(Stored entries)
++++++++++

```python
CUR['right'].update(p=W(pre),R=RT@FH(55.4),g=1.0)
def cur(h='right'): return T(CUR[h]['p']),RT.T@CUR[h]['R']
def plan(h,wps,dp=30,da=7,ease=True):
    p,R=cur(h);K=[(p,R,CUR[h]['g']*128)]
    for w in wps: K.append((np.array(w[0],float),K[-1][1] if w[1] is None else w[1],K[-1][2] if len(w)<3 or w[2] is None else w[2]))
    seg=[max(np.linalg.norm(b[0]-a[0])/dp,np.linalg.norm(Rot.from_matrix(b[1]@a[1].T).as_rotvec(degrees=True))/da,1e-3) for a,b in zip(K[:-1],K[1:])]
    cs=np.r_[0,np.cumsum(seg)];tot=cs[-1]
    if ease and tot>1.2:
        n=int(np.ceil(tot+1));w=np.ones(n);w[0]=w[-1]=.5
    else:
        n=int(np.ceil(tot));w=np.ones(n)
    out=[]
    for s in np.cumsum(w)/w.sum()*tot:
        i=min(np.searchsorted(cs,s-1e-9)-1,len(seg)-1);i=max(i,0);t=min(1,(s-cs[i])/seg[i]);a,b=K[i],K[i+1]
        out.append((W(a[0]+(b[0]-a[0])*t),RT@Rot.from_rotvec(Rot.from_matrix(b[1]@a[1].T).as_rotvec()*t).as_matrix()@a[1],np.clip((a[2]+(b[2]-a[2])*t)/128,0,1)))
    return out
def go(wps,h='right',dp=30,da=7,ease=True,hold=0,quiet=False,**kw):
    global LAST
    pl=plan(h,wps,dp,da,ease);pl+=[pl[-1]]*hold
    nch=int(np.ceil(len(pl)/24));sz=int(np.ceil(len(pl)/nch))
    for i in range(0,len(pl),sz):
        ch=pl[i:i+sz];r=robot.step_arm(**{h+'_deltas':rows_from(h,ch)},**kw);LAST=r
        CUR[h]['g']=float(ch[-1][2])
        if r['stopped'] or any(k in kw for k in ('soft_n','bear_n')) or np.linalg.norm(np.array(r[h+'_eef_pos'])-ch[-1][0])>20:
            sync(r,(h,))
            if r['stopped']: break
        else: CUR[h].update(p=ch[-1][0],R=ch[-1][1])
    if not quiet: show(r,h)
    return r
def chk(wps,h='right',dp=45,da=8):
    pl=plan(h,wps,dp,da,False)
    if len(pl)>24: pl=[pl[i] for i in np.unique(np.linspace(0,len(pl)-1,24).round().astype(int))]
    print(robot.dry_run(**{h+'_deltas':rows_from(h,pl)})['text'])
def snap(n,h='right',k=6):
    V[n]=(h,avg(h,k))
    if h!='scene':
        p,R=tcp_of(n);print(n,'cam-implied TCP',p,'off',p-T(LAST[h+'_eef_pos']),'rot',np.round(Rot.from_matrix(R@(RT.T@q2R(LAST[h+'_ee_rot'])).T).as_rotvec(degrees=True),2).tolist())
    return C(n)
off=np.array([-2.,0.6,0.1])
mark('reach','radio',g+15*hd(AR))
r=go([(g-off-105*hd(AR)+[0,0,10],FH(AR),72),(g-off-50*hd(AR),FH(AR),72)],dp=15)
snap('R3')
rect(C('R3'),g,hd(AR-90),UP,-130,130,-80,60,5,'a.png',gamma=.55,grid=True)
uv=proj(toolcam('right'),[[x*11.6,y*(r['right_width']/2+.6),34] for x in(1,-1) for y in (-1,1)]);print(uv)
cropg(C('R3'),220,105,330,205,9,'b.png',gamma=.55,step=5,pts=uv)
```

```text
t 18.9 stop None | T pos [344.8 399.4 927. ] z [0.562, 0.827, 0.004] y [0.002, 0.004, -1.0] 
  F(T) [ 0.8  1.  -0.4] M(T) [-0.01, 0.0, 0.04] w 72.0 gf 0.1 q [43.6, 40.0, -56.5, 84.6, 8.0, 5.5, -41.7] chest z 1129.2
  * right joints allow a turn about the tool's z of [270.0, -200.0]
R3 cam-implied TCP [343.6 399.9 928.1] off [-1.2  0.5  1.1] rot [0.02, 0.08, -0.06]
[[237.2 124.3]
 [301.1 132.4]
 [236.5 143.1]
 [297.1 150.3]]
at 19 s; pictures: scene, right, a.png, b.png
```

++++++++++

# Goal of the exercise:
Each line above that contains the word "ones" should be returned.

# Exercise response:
        n=int(np.ceil(tot+1));w=np.ones(n);w[0]=w[-1]=.5
        n=int(np.ceil(tot));w=np.ones(n)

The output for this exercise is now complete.